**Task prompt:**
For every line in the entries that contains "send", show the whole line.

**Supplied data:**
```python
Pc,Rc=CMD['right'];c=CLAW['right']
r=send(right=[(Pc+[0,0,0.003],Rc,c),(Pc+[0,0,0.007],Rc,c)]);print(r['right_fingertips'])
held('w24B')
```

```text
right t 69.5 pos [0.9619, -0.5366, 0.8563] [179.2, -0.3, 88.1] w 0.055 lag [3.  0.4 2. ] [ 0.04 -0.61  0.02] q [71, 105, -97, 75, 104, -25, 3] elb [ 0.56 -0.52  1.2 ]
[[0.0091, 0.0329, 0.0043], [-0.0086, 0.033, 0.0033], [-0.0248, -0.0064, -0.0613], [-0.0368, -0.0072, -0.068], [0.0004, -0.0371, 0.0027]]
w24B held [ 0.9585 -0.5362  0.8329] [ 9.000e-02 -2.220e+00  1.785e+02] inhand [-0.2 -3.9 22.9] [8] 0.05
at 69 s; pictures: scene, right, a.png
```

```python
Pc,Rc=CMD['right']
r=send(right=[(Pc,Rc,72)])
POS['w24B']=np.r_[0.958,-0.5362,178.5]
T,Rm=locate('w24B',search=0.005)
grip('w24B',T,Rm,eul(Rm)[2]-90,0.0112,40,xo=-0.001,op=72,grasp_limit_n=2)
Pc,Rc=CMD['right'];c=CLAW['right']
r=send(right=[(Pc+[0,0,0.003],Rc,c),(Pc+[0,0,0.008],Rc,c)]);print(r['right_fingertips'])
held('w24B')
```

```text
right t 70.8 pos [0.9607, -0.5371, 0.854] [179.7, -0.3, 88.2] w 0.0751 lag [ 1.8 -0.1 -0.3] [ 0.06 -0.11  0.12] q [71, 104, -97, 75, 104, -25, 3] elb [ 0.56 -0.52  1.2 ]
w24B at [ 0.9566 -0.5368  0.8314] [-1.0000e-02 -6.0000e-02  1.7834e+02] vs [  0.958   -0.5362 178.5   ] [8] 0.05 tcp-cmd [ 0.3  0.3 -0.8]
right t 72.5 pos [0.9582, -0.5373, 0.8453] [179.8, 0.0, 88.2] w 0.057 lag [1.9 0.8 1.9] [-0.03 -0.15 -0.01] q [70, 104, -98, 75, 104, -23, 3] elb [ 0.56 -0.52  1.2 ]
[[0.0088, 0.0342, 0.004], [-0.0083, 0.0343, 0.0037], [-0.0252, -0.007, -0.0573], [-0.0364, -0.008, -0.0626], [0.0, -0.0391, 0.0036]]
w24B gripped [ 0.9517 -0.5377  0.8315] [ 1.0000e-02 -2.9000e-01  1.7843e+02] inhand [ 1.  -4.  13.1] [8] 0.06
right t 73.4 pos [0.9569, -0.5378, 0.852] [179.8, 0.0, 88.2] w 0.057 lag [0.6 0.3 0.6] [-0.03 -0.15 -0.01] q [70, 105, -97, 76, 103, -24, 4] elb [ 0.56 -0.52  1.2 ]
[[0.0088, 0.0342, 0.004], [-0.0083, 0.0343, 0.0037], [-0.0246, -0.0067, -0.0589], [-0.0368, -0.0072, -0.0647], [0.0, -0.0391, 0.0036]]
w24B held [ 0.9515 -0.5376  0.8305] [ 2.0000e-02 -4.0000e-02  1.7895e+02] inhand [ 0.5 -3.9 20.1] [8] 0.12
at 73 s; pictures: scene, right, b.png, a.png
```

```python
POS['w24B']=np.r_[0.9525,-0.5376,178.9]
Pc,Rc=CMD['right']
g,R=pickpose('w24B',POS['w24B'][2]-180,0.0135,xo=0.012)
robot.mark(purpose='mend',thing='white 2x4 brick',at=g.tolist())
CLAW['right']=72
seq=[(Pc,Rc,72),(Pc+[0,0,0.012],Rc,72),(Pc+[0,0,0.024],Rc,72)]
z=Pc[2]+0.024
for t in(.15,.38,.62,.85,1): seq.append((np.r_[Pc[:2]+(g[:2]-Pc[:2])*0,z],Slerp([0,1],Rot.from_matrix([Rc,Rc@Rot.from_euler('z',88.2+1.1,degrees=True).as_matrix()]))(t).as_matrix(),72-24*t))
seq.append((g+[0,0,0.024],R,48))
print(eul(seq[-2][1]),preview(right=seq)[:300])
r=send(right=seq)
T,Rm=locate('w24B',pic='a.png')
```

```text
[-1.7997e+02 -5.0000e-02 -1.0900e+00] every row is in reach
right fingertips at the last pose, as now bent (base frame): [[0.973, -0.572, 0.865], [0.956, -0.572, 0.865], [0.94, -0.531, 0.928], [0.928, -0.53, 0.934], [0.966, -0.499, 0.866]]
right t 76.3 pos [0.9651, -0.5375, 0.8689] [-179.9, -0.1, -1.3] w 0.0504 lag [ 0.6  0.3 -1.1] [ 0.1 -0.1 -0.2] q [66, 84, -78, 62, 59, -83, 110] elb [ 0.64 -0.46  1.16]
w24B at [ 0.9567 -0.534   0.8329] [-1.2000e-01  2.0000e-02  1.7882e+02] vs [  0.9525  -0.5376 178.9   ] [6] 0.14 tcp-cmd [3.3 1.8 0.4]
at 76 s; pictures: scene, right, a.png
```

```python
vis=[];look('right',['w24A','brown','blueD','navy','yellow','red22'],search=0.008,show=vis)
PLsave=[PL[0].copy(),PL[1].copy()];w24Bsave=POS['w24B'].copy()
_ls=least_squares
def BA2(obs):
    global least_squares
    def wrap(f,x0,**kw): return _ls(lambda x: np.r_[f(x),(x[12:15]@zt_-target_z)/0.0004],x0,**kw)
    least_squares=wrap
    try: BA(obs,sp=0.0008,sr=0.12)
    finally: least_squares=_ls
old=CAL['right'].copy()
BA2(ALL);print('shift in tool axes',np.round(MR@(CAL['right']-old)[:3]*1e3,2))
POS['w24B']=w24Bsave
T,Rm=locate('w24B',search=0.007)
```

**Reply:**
r=send(right=[(Pc+[0,0,0.003],Rc,c),(Pc+[0,0,0.007],Rc,c)]);print(r['right_fingertips'])
r=send(right=[(Pc,Rc,72)])
r=send(right=[(Pc+[0,0,0.003],Rc,c),(Pc+[0,0,0.008],Rc,c)]);print(r['right_fingertips'])
r=send(right=seq)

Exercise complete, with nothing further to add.